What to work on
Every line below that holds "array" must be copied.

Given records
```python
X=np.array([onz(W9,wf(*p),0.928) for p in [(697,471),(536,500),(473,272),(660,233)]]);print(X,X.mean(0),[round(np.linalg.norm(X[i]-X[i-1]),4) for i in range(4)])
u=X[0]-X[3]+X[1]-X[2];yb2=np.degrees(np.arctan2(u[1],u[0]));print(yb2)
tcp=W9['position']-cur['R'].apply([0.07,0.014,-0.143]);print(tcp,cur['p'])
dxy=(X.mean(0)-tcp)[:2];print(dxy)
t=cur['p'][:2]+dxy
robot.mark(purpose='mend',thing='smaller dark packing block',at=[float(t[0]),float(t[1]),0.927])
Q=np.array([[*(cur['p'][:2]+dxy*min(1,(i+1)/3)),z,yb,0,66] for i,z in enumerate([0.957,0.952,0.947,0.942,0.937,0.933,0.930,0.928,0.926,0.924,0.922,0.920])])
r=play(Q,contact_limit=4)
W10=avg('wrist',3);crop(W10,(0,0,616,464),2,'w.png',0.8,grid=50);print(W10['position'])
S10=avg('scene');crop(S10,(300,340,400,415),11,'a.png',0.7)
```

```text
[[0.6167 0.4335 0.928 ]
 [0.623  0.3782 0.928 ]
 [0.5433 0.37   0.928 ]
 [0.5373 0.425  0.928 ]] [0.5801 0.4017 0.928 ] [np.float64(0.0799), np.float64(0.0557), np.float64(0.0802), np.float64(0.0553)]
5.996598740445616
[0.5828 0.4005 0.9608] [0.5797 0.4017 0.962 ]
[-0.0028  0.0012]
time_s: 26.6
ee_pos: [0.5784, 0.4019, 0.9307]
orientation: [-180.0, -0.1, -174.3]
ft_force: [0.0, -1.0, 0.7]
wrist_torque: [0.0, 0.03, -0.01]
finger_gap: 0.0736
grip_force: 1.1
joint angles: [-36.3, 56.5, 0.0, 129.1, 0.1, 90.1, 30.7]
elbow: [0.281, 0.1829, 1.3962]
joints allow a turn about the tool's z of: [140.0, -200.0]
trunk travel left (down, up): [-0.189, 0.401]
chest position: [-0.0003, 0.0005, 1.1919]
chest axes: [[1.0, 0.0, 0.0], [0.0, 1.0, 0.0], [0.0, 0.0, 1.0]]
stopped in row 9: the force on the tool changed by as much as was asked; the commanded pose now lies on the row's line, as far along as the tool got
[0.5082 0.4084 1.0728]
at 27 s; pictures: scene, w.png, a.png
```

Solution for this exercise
X=np.array([onz(W9,wf(*p),0.928) for p in [(697,471),(536,500),(473,272),(660,233)]]);print(X,X.mean(0),[round(np.linalg.norm(X[i]-X[i-1]),4) for i in range(4)])
Q=np.array([[*(cur['p'][:2]+dxy*min(1,(i+1)/3)),z,yb,0,66] for i,z in enumerate([0.957,0.952,0.947,0.942,0.937,0.933,0.930,0.928,0.926,0.924,0.922,0.920])])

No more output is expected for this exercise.